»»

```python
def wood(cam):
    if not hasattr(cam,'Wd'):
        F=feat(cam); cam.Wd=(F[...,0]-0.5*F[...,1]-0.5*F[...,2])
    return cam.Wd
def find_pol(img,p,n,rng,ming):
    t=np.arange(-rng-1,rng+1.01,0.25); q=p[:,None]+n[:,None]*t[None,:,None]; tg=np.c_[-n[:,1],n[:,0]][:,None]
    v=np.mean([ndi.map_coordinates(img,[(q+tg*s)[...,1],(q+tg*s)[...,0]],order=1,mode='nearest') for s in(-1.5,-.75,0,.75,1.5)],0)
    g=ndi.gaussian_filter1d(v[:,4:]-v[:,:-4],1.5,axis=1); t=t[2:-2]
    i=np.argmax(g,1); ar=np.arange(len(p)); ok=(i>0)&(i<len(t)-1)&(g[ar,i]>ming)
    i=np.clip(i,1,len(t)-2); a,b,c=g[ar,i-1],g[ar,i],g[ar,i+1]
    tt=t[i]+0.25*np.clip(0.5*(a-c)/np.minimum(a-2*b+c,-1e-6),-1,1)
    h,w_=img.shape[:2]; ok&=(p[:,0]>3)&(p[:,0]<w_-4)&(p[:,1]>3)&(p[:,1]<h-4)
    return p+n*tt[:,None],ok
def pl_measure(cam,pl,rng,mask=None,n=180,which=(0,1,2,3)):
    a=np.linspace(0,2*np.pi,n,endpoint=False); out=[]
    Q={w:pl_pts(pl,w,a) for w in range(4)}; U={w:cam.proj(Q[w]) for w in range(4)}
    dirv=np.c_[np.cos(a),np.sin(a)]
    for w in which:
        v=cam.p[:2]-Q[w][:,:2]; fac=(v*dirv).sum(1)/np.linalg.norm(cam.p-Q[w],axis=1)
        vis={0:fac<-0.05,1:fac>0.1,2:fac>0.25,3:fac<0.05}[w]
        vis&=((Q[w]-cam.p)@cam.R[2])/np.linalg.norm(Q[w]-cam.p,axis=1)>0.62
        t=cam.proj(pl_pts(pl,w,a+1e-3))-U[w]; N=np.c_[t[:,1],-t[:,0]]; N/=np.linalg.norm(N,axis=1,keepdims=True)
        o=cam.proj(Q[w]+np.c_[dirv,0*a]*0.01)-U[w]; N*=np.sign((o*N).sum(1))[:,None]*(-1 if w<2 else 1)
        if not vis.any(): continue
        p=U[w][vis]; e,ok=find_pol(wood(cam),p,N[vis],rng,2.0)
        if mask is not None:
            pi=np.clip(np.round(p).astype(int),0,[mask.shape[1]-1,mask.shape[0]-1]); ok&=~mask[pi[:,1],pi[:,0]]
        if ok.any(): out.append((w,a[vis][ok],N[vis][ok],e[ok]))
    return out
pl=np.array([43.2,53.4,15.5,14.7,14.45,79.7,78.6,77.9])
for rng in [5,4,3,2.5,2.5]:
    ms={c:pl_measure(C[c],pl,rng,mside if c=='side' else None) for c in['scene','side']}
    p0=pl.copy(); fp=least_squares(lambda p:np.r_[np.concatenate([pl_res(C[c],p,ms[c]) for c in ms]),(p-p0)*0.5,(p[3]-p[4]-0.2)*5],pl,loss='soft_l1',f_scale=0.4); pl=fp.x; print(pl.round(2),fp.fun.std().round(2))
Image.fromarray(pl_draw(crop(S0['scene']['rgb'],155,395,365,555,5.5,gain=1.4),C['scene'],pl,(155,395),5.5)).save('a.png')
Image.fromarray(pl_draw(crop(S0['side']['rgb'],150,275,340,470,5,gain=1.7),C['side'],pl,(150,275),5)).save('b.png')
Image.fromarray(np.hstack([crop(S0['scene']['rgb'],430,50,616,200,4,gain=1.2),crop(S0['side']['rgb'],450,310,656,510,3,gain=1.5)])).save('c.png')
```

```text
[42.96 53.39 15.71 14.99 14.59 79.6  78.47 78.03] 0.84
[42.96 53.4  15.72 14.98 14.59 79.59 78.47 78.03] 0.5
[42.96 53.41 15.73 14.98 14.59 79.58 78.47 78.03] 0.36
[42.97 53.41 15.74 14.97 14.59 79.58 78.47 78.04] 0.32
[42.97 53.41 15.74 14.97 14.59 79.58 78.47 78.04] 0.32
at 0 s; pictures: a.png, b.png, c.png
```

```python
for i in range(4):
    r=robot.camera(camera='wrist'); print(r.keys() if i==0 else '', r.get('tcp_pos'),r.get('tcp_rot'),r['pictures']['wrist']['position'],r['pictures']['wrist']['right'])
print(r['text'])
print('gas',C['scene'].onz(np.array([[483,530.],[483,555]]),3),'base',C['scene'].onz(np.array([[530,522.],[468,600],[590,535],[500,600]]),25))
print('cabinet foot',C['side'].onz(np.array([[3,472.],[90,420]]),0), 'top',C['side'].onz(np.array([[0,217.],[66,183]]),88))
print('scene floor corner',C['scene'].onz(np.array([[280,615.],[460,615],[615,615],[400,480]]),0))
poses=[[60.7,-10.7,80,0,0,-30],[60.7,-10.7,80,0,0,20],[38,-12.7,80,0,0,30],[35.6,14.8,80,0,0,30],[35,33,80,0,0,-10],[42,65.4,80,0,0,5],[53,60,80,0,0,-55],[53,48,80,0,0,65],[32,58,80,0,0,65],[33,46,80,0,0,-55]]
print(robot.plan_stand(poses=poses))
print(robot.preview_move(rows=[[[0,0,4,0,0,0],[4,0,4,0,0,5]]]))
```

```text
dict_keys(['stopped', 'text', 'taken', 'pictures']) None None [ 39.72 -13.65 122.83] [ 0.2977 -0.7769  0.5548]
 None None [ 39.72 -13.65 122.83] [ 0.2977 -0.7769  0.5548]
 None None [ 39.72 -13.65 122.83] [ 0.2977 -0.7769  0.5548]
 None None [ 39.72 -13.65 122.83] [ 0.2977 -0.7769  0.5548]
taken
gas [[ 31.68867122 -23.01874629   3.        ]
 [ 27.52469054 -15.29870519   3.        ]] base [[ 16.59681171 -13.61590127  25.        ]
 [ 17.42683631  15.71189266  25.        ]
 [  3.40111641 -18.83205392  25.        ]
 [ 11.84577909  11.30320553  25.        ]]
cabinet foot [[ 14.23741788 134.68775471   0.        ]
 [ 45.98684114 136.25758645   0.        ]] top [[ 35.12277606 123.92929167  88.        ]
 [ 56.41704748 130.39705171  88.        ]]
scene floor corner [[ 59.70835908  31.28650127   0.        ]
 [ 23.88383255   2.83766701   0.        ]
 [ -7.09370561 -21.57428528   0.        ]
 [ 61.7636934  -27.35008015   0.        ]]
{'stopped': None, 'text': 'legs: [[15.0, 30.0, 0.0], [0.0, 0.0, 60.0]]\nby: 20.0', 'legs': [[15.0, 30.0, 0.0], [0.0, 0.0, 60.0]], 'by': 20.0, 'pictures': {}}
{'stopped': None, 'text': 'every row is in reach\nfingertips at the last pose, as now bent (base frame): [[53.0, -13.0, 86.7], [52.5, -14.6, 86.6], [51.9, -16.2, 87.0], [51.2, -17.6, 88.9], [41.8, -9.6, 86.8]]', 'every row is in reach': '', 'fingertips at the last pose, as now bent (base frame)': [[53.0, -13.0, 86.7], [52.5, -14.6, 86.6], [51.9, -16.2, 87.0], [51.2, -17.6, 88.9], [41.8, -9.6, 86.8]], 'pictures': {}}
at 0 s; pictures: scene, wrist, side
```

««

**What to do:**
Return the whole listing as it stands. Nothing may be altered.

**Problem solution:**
```python
def wood(cam):
    if not hasattr(cam,'Wd'):
        F=feat(cam); cam.Wd=(F[...,0]-0.5*F[...,1]-0.5*F[...,2])
    return cam.Wd
def find_pol(img,p,n,rng,ming):
    t=np.arange(-rng-1,rng+1.01,0.25); q=p[:,None]+n[:,None]*t[None,:,None]; tg=np.c_[-n[:,1],n[:,0]][:,None]
    v=np.mean([ndi.map_coordinates(img,[(q+tg*s)[...,1],(q+tg*s)[...,0]],order=1,mode='nearest') for s in(-1.5,-.75,0,.75,1.5)],0)
    g=ndi.gaussian_filter1d(v[:,4:]-v[:,:-4],1.5,axis=1); t=t[2:-2]
    i=np.argmax(g,1); ar=np.arange(len(p)); ok=(i>0)&(i<len(t)-1)&(g[ar,i]>ming)
    i=np.clip(i,1,len(t)-2); a,b,c=g[ar,i-1],g[ar,i],g[ar,i+1]
    tt=t[i]+0.25*np.clip(0.5*(a-c)/np.minimum(a-2*b+c,-1e-6),-1,1)
    h,w_=img.shape[:2]; ok&=(p[:,0]>3)&(p[:,0]<w_-4)&(p[:,1]>3)&(p[:,1]<h-4)
    return p+n*tt[:,None],ok
def pl_measure(cam,pl,rng,mask=None,n=180,which=(0,1,2,3)):
    a=np.linspace(0,2*np.pi,n,endpoint=False); out=[]
    Q={w:pl_pts(pl,w,a) for w in range(4)}; U={w:cam.proj(Q[w]) for w in range(4)}
    dirv=np.c_[np.cos(a),np.sin(a)]
    for w in which:
        v=cam.p[:2]-Q[w][:,:2]; fac=(v*dirv).sum(1)/np.linalg.norm(cam.p-Q[w],axis=1)
        vis={0:fac<-0.05,1:fac>0.1,2:fac>0.25,3:fac<0.05}[w]
        vis&=((Q[w]-cam.p)@cam.R[2])/np.linalg.norm(Q[w]-cam.p,axis=1)>0.62
        t=cam.proj(pl_pts(pl,w,a+1e-3))-U[w]; N=np.c_[t[:,1],-t[:,0]]; N/=np.linalg.norm(N,axis=1,keepdims=True)
        o=cam.proj(Q[w]+np.c_[dirv,0*a]*0.01)-U[w]; N*=np.sign((o*N).sum(1))[:,None]*(-1 if w<2 else 1)
        if not vis.any(): continue
        p=U[w][vis]; e,ok=find_pol(wood(cam),p,N[vis],rng,2.0)
        if mask is not None:
            pi=np.clip(np.round(p).astype(int),0,[mask.shape[1]-1,mask.shape[0]-1]); ok&=~mask[pi[:,1],pi[:,0]]
        if ok.any(): out.append((w,a[vis][ok],N[vis][ok],e[ok]))
    return out
pl=np.array([43.2,53.4,15.5,14.7,14.45,79.7,78.6,77.9])
for rng in [5,4,3,2.5,2.5]:
    ms={c:pl_measure(C[c],pl,rng,mside if c=='side' else None) for c in['scene','side']}
    p0=pl.copy(); fp=least_squares(lambda p:np.r_[np.concatenate([pl_res(C[c],p,ms[c]) for c in ms]),(p-p0)*0.5,(p[3]-p[4]-0.2)*5],pl,loss='soft_l1',f_scale=0.4); pl=fp.x; print(pl.round(2),fp.fun.std().round(2))
Image.fromarray(pl_draw(crop(S0['scene']['rgb'],155,395,365,555,5.5,gain=1.4),C['scene'],pl,(155,395),5.5)).save('a.png')
Image.fromarray(pl_draw(crop(S0['side']['rgb'],150,275,340,470,5,gain=1.7),C['side'],pl,(150,275),5)).save('b.png')
Image.fromarray(np.hstack([crop(S0['scene']['rgb'],430,50,616,200,4,gain=1.2),crop(S0['side']['rgb'],450,310,656,510,3,gain=1.5)])).save('c.png')
```

```text
[42.96 53.39 15.71 14.99 14.59 79.6  78.47 78.03] 0.84
[42.96 53.4  15.72 14.98 14.59 79.59 78.47 78.03] 0.5
[42.96 53.41 15.73 14.98 14.59 79.58 78.47 78.03] 0.36
[42.97 53.41 15.74 14.97 14.59 79.58 78.47 78.04] 0.32
[42.97 53.41 15.74 14.97 14.59 79.58 78.47 78.04] 0.32
at 0 s; pictures: a.png, b.png, c.png
```

```python
for i in range(4):
    r=robot.camera(camera='wrist'); print(r.keys() if i==0 else '', r.get('tcp_pos'),r.get('tcp_rot'),r['pictures']['wrist']['position'],r['pictures']['wrist']['right'])
print(r['text'])
print('gas',C['scene'].onz(np.array([[483,530.],[483,555]]),3),'base',C['scene'].onz(np.array([[530,522.],[468,600],[590,535],[500,600]]),25))
print('cabinet foot',C['side'].onz(np.array([[3,472.],[90,420]]),0), 'top',C['side'].onz(np.array([[0,217.],[66,183]]),88))
print('scene floor corner',C['scene'].onz(np.array([[280,615.],[460,615],[615,615],[400,480]]),0))
poses=[[60.7,-10.7,80,0,0,-30],[60.7,-10.7,80,0,0,20],[38,-12.7,80,0,0,30],[35.6,14.8,80,0,0,30],[35,33,80,0,0,-10],[42,65.4,80,0,0,5],[53,60,80,0,0,-55],[53,48,80,0,0,65],[32,58,80,0,0,65],[33,46,80,0,0,-55]]
print(robot.plan_stand(poses=poses))
print(robot.preview_move(rows=[[[0,0,4,0,0,0],[4,0,4,0,0,5]]]))
```

```text
dict_keys(['stopped', 'text', 'taken', 'pictures']) None None [ 39.72 -13.65 122.83] [ 0.2977 -0.7769  0.5548]
 None None [ 39.72 -13.65 122.83] [ 0.2977 -0.7769  0.5548]
 None None [ 39.72 -13.65 122.83] [ 0.2977 -0.7769  0.5548]
 None None [ 39.72 -13.65 122.83] [ 0.2977 -0.7769  0.5548]
taken
gas [[ 31.68867122 -23.01874629   3.        ]
 [ 27.52469054 -15.29870519   3.        ]] base [[ 16.59681171 -13.61590127  25.        ]
 [ 17.42683631  15.71189266  25.        ]
 [  3.40111641 -18.83205392  25.        ]
 [ 11.84577909  11.30320553  25.        ]]
cabinet foot [[ 14.23741788 134.68775471   0.        ]
 [ 45.98684114 136.25758645   0.        ]] top [[ 35.12277606 123.92929167  88.        ]
 [ 56.41704748 130.39705171  88.        ]]
scene floor corner [[ 59.70835908  31.28650127   0.        ]
 [ 23.88383255   2.83766701   0.        ]
 [ -7.09370561 -21.57428528   0.        ]
 [ 61.7636934  -27.35008015   0.        ]]
{'stopped': None, 'text': 'legs: [[15.0, 30.0, 0.0], [0.0, 0.0, 60.0]]\nby: 20.0', 'legs': [[15.0, 30.0, 0.0], [0.0, 0.0, 60.0]], 'by': 20.0, 'pictures': {}}
{'stopped': None, 'text': 'every row is in reach\nfingertips at the last pose, as now bent (base frame): [[53.0, -13.0, 86.7], [52.5, -14.6, 86.6], [51.9, -16.2, 87.0], [51.2, -17.6, 88.9], [41.8, -9.6, 86.8]]', 'every row is in reach': '', 'fingertips at the last pose, as now bent (base frame)': [[53.0, -13.0, 86.7], [52.5, -14.6, 86.6], [51.9, -16.2, 87.0], [51.2, -17.6, 88.9], [41.8, -9.6, 86.8]], 'pictures': {}}
at 0 s; pictures: scene, wrist, side
```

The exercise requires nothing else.